- Film poster
- Directed by: Henri Decoin
- Written by: Joseph Kessel Marcel Rivet
- Produced by: Raymond Borderie
- Starring: Pierre Fresnay Georges Marchal Félix Oudart
- Cinematography: Nicolas Hayer
- Edited by: Annick Millet
- Music by: Joseph Kosma
- Production company: Compagnie Industrielle et Commerciale Cinématographique
- Distributed by: Les Films Corona
- Release date: 30 November 1949;
- Running time: 123 minutes
- Country: France
- Language: French

= At the Grand Balcony =

1949 film

At the Grand Balcony (French: Au grand balcon) is a 1949 French drama film directed by Henri Decoin and starring Pierre Fresnay, Georges Marchal and Félix Oudart. It was entered into the 1949 Cannes Film Festival. The film's sets were designed by the art director René Renoux.

==Synopsis==
The plot revolves around the founding of the French pioneering aviation company Aéropostale in the years after the First World War.
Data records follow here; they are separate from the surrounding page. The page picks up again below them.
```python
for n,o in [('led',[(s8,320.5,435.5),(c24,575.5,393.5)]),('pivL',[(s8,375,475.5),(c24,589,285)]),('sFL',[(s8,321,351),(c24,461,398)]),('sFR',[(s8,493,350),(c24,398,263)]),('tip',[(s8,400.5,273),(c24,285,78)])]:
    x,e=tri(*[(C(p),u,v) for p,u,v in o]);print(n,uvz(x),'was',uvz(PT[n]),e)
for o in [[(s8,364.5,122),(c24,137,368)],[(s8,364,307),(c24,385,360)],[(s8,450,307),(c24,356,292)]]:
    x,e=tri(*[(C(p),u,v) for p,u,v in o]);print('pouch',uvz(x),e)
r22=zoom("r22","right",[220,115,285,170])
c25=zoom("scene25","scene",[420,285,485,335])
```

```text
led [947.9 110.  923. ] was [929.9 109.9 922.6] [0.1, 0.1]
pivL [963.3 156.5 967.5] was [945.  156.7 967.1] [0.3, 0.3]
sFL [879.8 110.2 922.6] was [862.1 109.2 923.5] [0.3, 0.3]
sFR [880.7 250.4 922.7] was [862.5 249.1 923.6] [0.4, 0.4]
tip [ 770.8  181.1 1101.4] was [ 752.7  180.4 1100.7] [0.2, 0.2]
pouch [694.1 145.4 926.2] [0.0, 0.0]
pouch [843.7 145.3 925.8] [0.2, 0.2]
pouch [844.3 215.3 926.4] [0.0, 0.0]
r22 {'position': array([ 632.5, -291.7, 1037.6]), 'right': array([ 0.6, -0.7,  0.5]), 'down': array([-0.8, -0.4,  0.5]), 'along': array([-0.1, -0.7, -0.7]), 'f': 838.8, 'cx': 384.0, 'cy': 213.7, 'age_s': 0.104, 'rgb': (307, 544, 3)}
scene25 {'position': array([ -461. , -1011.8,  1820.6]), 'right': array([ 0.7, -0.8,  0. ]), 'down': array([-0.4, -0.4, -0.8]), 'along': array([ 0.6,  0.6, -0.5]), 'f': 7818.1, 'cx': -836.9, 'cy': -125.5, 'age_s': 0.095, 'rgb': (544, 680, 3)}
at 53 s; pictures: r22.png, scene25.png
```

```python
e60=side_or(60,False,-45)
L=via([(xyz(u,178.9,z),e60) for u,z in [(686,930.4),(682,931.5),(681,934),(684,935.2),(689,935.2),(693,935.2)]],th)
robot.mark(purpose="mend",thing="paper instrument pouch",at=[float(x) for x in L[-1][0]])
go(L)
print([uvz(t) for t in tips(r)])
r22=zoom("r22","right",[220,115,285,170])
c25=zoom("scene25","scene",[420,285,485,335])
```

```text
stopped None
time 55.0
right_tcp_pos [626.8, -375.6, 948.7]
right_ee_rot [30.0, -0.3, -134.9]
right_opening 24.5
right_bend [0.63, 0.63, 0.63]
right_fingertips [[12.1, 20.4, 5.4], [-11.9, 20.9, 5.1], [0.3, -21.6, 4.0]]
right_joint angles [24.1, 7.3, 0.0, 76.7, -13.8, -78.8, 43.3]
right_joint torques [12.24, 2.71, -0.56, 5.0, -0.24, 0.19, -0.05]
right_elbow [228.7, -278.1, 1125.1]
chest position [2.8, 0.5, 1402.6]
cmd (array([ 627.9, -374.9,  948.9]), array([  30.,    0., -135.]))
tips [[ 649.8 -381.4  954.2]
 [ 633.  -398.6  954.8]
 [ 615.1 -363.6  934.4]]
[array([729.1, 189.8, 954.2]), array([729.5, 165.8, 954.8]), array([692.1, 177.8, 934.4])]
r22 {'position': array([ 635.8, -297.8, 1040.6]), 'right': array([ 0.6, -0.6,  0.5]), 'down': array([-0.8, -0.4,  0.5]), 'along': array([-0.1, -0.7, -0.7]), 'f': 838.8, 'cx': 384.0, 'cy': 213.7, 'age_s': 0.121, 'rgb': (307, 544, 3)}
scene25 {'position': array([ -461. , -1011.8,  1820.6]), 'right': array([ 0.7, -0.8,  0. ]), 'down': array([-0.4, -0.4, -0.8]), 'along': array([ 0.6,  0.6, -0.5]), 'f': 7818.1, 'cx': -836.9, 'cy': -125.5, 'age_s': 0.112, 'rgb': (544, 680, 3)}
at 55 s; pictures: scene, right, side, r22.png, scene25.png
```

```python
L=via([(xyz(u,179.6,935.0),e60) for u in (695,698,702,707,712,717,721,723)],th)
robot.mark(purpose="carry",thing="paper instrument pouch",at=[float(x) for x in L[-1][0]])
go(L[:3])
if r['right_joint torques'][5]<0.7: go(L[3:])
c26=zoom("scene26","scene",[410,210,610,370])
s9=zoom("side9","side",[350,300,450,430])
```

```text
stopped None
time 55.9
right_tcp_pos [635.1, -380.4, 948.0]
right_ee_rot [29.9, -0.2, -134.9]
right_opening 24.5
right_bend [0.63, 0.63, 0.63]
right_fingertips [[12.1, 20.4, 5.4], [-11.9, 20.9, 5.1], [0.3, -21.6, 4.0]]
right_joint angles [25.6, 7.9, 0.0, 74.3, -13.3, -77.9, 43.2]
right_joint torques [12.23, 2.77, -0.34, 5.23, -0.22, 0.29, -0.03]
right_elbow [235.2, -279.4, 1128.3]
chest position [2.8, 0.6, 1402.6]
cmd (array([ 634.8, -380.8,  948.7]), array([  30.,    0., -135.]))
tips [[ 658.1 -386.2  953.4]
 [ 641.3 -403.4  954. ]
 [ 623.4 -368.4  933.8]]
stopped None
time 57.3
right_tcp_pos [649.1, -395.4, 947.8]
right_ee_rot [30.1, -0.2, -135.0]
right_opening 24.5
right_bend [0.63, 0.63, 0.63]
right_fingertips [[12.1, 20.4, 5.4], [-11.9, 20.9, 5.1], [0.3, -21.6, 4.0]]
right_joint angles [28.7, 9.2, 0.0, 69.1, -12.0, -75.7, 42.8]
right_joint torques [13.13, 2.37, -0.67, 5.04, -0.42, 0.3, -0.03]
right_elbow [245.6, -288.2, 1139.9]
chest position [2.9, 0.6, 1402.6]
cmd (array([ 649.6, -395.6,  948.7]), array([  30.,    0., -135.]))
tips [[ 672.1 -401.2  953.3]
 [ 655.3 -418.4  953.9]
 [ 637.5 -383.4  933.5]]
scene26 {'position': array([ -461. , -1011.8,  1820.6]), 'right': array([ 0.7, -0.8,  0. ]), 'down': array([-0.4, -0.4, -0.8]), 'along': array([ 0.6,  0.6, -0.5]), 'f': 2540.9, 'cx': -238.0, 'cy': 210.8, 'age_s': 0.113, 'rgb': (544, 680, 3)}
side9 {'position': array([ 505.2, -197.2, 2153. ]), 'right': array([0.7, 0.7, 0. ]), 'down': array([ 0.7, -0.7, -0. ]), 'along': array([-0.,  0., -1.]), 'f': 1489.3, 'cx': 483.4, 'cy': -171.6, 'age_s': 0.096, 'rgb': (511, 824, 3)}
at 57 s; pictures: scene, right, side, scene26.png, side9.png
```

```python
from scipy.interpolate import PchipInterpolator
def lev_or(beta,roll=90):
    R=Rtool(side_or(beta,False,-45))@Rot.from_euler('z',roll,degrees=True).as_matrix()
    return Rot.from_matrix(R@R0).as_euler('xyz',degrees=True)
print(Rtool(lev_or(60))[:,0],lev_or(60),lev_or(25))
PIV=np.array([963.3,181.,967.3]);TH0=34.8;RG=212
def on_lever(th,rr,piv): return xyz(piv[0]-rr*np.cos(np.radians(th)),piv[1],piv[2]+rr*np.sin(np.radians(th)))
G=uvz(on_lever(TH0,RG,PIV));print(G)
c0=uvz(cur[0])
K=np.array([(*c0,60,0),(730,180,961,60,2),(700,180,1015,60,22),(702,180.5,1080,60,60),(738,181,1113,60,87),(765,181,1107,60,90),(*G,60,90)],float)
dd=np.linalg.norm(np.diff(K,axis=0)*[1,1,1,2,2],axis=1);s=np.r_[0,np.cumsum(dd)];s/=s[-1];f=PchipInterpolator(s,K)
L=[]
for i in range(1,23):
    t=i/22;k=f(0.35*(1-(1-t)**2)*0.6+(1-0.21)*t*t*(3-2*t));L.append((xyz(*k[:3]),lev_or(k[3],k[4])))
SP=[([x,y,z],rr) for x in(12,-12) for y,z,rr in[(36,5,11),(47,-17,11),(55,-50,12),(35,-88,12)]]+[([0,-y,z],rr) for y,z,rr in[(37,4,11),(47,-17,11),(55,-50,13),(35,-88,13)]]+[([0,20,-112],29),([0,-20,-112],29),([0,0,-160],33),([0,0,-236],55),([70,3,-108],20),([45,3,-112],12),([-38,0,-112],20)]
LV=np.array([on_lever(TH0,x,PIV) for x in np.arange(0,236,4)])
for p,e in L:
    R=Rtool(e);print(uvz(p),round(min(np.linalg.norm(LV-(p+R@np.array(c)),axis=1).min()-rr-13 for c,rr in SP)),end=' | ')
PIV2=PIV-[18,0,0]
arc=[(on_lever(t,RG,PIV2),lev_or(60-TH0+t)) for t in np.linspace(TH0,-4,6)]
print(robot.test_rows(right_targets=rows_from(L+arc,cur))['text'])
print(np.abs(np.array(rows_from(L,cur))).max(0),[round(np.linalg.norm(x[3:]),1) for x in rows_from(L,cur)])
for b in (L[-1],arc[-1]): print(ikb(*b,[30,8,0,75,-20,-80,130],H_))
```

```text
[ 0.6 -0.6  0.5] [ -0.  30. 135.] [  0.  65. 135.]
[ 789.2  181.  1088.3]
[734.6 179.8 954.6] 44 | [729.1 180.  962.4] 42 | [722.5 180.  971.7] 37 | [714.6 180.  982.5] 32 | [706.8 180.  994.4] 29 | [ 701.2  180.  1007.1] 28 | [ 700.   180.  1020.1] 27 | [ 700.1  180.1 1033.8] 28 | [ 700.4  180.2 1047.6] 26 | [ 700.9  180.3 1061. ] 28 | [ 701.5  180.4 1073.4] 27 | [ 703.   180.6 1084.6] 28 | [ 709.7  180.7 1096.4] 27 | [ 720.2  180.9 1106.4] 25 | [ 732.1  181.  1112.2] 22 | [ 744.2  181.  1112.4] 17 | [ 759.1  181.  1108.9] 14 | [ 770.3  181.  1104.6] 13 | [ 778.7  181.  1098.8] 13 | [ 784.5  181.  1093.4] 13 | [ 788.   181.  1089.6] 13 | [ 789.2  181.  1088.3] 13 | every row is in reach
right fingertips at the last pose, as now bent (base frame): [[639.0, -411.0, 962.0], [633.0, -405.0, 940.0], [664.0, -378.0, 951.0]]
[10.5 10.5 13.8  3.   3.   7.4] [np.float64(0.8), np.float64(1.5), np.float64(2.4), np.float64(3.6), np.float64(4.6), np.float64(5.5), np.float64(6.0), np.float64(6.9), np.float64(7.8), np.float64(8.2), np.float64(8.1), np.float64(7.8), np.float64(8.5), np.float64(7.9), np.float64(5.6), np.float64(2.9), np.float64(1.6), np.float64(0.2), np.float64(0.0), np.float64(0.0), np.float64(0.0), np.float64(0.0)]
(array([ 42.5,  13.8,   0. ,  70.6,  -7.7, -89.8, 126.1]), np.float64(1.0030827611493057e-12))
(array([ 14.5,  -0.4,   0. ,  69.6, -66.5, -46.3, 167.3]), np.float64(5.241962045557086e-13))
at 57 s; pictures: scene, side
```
Led by the war veteran Carbot they attempt to establish a commercial airline that can connect the far reaches of French territory. It takes its name from the real-life Hôtel du Grand Balcon in Toulouse where the various characters stay.

==Cast==
- Pierre Fresnay as Carbot
- Georges Marchal as Jean Fabien
- Félix Oudart as Garandoux
- Janine Crispin as Maryse
- Germaine Michel as Mlle Adeline
- Abel Jacquin as Darbouin
- André Bervil as Triolet
- Clément Thierry as Didier Fusain
- Paul Azaïs as Morel
- Jacques Tarride as Macherel
- Nina Myral as Mme Viard
- André Darnay as Armezac
- Pierre Cressoy as Charlier
- Jean Gaven as Belfort

==Bibliography==
- Dayna Oscherwitz & MaryEllen Higgins. The A to Z of French Cinema. Scarecrow Press, 2009.